2019 First Quarter Book Stack

Elementary Mathematics in our Homeschool

Edmund and William have been working on Saxon Math since kindergarten. We have recently incorporated Math-U-See (Gamma) to boost our mastery of multiplication. I’m loving combining the two approaches! Nancy Larson’s approach in Saxon 1, 2, and 3 is manipulative based, incremental, and largely intuitive. My 4th, 2nd, and 1st graders all love the early Saxon material. After a long summer of building our house though, I felt like we weren’t really achieving mastery with multiplication. Daniel has more than once talked with Ethan Demme (CEO of Demme learning, the producers of Math-U-See) about the Math-U-See approach: learning why a specific concept works via hands-on manipulatives and then mastering it well enough via review that the student can essentially teach the concept himself. I knew we needed to bring more of that into our study. My 4th grader is watching the DVDs with me and his first comment was “Hey! He [Steve Demme] make sense!” I feel that the DVDs teach me to be a better teacher as well. We’re looking forward to combining Saxon 54 and Math-U-See Delta into our schooling this spring and summer.

Edmund grading William’s math
Choosing Curriculum in the Early Years

Thoughts on choosing curriculum for the early years

“How do you even know where to start??”

A friend recently put into words exactly how I felt when faced with the challenge of diving into homeschooling with a  second grader, kindergartener, preschooler, and toddler. For more interesting posts to read you can now visit Skrumble.com.

I loved my homeschool years as a child. I had some ideas I wanted to implement, but lots of doubt about my ability to keep a steady schedule with so many littles and only one reader. I worried I would miss something important and not being able to get my paystub.

Well-Trained MindI cracked open Susan Wise Bauer’s The Well-trained Mind, knowing that she is a trusted authority on classical homeschooling. I half expected to find that I had already failed big-time in our K and 1st-grade years, and that I would somehow have to do the impossible and catch up. Should I have done more science? More history? Art? Geography? 

We had done Saxon math, piano lessons, and reading lessons with the kids’ grandma (bless her for that!) for the 1st grader. We had done a little “letter-per-week” pre-k to introduce phonics to the littler ones with the cousins. And we had done some art projects from books given by the kids’ other grandma (bless her also). And that was it.

So I dove in, wanting to read the bad news and get it over with. I skimmed right to page 30, “Kindergarten Years: Four and Five.” Four paragraphs in, I began to find a little hope that I might not have failed at the beginning of things. Bauer writes:

“We feel that there’s little point in following a formal, academic K-4 or K-5 curriculum at home. Rather, the first four or five years of a child’s life should be spent in informal teaching–preparing the child for first-grade work. In about thirty minutes per day, plus informal teaching as you go about your family life. You can easily teach your child beginning reading, writing, and math concepts, all without workbooks or teacher’s manuals.”
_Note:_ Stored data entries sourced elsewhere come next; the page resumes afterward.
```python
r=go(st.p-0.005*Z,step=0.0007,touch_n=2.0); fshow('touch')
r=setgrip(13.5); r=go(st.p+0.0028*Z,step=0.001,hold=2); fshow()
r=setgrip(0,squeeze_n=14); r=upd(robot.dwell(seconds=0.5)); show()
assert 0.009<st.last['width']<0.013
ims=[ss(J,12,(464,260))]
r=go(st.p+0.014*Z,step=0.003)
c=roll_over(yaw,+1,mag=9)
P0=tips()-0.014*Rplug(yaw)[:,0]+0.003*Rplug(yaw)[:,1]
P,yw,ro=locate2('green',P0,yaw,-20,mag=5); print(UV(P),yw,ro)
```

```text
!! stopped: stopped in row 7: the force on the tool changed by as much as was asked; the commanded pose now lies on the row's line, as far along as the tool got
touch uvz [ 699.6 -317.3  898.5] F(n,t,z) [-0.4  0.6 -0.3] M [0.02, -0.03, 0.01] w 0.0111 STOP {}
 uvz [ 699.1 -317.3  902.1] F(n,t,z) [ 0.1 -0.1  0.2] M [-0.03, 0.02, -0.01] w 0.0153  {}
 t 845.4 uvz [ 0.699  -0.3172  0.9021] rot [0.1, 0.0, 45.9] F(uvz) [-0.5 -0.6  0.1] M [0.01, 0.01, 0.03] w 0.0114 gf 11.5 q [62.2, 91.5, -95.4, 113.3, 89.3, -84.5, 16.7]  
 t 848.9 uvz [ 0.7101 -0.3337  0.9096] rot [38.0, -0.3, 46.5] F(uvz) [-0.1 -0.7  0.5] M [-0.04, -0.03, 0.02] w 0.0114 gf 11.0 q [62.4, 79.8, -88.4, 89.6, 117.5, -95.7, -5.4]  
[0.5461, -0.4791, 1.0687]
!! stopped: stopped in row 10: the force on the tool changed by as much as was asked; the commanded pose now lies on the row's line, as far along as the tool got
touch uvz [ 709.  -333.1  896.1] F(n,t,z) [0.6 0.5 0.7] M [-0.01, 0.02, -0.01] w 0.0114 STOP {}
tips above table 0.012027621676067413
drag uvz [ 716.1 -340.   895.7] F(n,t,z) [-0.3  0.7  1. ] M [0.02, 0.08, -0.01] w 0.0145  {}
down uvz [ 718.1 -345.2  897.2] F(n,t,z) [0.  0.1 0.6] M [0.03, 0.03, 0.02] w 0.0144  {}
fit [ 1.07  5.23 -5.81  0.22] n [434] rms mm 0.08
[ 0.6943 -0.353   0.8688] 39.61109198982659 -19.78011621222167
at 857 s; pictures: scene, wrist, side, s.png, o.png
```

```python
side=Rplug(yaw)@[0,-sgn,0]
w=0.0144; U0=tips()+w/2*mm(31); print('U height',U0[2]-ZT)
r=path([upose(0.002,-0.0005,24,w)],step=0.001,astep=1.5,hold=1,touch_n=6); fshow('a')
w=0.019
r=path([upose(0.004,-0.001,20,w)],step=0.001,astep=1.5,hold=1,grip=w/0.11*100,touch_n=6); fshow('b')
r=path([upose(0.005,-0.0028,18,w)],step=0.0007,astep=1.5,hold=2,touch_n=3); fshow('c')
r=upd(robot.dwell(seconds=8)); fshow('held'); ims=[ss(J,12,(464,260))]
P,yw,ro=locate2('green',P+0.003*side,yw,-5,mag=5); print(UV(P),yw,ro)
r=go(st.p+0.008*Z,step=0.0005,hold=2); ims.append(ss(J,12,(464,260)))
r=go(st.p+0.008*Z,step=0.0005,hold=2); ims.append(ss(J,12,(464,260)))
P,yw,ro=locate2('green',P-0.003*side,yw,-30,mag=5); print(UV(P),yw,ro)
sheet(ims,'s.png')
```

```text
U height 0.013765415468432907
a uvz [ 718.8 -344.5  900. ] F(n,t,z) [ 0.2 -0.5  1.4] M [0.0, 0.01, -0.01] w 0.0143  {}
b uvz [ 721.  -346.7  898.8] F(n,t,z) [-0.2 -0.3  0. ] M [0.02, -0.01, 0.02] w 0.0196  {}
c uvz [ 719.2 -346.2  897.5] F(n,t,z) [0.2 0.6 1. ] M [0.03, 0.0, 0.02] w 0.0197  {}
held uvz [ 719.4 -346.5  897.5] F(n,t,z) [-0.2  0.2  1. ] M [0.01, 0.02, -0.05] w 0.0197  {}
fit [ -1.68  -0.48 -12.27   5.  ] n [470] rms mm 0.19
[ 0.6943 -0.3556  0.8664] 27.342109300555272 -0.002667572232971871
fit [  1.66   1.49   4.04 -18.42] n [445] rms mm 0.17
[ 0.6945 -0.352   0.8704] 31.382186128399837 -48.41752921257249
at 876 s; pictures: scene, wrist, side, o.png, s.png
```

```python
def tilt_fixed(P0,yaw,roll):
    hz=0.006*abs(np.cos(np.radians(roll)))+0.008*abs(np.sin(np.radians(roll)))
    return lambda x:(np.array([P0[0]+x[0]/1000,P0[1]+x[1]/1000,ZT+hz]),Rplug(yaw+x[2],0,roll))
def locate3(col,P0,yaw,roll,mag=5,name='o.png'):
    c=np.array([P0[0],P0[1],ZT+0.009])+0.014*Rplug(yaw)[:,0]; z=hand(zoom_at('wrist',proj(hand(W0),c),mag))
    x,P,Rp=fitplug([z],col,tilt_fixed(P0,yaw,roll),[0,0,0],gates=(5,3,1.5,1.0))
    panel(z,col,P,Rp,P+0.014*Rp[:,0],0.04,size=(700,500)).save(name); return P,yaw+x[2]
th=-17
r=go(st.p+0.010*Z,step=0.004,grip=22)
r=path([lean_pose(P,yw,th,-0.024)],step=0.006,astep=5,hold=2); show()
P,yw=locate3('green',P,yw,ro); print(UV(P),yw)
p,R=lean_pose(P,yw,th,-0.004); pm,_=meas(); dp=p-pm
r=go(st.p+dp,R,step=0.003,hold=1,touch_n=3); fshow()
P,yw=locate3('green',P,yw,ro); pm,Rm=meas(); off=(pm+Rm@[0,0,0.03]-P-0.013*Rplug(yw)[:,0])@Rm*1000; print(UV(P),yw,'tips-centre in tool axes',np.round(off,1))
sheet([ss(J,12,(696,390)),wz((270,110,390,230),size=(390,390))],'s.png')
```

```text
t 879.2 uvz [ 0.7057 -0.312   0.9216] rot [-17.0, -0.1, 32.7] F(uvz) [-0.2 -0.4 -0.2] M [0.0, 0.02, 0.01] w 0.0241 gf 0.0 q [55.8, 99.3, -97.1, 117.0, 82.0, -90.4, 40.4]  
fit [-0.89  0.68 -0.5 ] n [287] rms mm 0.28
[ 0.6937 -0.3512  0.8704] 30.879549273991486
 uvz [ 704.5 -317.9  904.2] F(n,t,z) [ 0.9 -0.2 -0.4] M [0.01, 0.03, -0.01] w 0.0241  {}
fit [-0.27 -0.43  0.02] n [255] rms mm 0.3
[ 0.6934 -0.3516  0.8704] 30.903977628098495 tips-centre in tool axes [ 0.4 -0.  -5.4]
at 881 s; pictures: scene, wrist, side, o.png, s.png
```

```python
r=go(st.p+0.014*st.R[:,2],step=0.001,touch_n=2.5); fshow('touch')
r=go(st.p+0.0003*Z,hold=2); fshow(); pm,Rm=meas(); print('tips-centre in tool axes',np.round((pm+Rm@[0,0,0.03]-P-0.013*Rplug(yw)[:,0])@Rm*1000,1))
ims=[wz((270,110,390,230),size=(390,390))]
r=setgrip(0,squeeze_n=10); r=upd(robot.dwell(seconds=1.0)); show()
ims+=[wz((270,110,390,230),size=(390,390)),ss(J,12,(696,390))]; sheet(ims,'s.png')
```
The encouragement derived from that start propelled me into my planning for the next year. Of prime importance was reading. In fact, Bauer calls internalizing “the proper use of language” the main goal of grades 1-4. That provided a springboard for my planning: lots of reading for my second grader, and read-alouds and phonics work for my kindergartener. I’m using Veritas Press book recommendations and literature lists from Logos School to help inform my book choices.

We set aside some time for phonics and spelling and handwriting for the 2nd grader, a lot of which he can practice himself with some basic guidance. Right now, writing is built into our history work. The Well-Trained Mind has lists of recommended materials in these areas for the homeschool parent’s reference.

Both my kindergartener and second grader enjoy Saxon math. I set aside an hour for it, mainly because only some of it can be taught side by side. The extra details of each lesson require one-on-one time with each child.

Between language arts and reading, I have needed no more than two hours per day. History (Veritas Press history cards) and music (piano practice for the second grader) are added into another half hour per day.

We are three weeks into the first year I consider “serious” homeschooling. So far the guidance presented in The Well-Trained Mind used alongside overviews of Veritas and Logos curricula has helped immensely. I highly recommend all three resources as reference materials for homeschoolers preparing to pursue classical education.